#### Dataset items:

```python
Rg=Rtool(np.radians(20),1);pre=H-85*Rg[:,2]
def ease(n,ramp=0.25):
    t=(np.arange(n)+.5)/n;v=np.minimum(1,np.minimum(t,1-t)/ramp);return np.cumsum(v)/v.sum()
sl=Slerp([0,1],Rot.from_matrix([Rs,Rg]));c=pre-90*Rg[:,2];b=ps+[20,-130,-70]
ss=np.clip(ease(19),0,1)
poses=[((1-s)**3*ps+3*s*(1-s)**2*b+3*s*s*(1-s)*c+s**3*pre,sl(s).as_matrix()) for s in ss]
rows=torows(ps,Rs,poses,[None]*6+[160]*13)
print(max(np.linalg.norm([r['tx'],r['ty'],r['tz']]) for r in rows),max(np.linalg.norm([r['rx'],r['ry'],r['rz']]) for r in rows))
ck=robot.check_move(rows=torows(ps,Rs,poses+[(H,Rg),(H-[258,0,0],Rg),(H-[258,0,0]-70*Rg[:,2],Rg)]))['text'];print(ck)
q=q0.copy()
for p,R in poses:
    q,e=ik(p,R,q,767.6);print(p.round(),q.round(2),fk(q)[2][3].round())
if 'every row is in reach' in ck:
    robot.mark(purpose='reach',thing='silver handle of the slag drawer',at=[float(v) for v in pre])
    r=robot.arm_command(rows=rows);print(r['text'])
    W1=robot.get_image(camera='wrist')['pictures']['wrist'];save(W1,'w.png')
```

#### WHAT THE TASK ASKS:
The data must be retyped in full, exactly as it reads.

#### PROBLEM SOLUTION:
```python
Rg=Rtool(np.radians(20),1);pre=H-85*Rg[:,2]
def ease(n,ramp=0.25):
    t=(np.arange(n)+.5)/n;v=np.minimum(1,np.minimum(t,1-t)/ramp);return np.cumsum(v)/v.sum()
sl=Slerp([0,1],Rot.from_matrix([Rs,Rg]));c=pre-90*Rg[:,2];b=ps+[20,-130,-70]
ss=np.clip(ease(19),0,1)
poses=[((1-s)**3*ps+3*s*(1-s)**2*b+3*s*s*(1-s)*c+s**3*pre,sl(s).as_matrix()) for s in ss]
rows=torows(ps,Rs,poses,[None]*6+[160]*13)
print(max(np.linalg.norm([r['tx'],r['ty'],r['tz']]) for r in rows),max(np.linalg.norm([r['rx'],r['ry'],r['rz']]) for r in rows))
ck=robot.check_move(rows=torows(ps,Rs,poses+[(H,Rg),(H-[258,0,0],Rg),(H-[258,0,0]-70*Rg[:,2],Rg)]))['text'];print(ck)
q=q0.copy()
for p,R in poses:
    q,e=ik(p,R,q,767.6);print(p.round(),q.round(2),fk(q)[2][3].round())
if 'every row is in reach' in ck:
    robot.mark(purpose='reach',thing='silver handle of the slag drawer',at=[float(v) for v in pre])
    r=robot.arm_command(rows=rows);print(r['text'])
    W1=robot.get_image(camera='wrist')['pictures']['wrist'];save(W1,'w.png')
```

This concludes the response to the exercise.